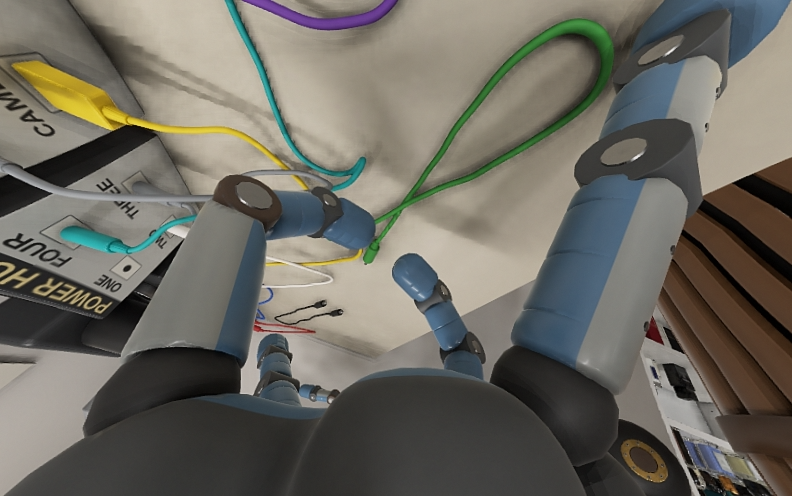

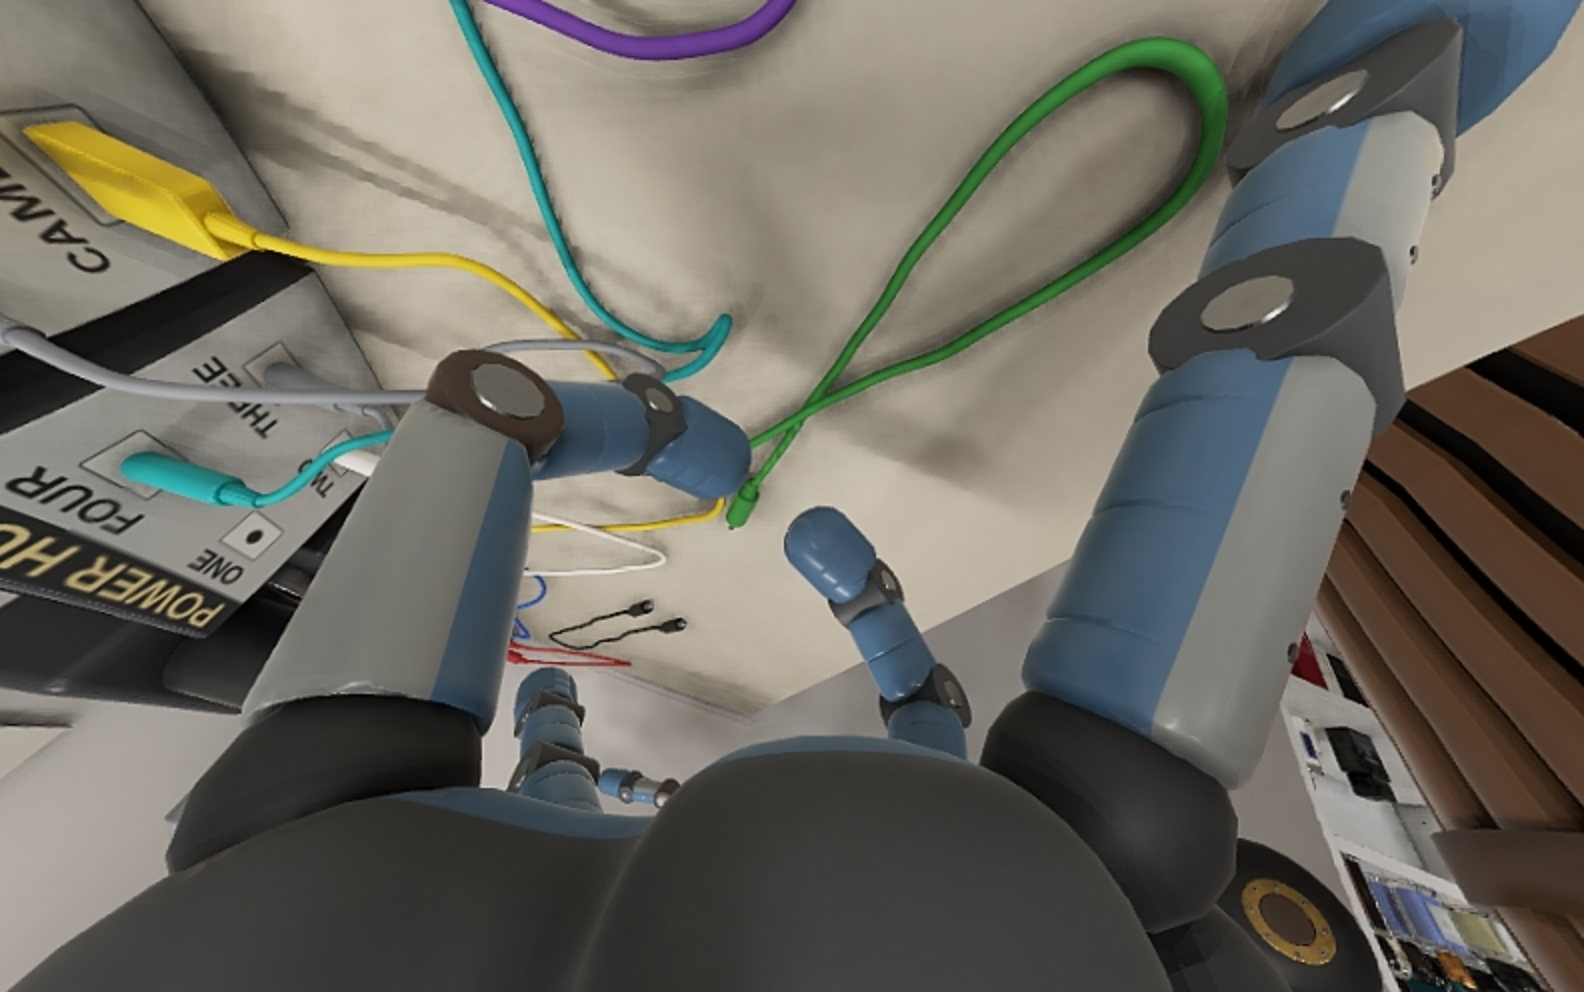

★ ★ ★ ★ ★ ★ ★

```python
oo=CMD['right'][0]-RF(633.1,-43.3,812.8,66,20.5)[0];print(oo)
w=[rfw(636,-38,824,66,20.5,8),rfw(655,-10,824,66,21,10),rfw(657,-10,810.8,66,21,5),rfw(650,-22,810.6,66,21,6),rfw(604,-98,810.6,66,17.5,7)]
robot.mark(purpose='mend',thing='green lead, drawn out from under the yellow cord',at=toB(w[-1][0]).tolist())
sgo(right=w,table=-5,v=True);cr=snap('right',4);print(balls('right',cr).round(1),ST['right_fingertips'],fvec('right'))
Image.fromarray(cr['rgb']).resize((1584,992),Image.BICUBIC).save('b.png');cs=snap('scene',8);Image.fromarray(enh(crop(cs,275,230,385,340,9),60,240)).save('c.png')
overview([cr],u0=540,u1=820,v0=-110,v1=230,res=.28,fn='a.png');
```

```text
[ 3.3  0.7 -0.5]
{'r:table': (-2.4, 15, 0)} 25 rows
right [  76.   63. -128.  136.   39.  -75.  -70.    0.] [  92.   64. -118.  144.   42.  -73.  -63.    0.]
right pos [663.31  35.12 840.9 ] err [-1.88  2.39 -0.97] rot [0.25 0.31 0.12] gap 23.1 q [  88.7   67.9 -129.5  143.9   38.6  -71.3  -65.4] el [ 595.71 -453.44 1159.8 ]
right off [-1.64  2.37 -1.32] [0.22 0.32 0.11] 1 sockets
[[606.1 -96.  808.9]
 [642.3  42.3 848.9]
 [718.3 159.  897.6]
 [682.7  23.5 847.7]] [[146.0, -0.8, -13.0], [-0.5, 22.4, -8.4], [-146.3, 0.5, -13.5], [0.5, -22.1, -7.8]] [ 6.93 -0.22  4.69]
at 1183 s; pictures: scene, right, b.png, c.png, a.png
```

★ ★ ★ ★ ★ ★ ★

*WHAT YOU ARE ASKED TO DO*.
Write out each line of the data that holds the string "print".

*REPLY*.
oo=CMD['right'][0]-RF(633.1,-43.3,812.8,66,20.5)[0];print(oo)
sgo(right=w,table=-5,v=True);cr=snap('right',4);print(balls('right',cr).round(1),ST['right_fingertips'],fvec('right'))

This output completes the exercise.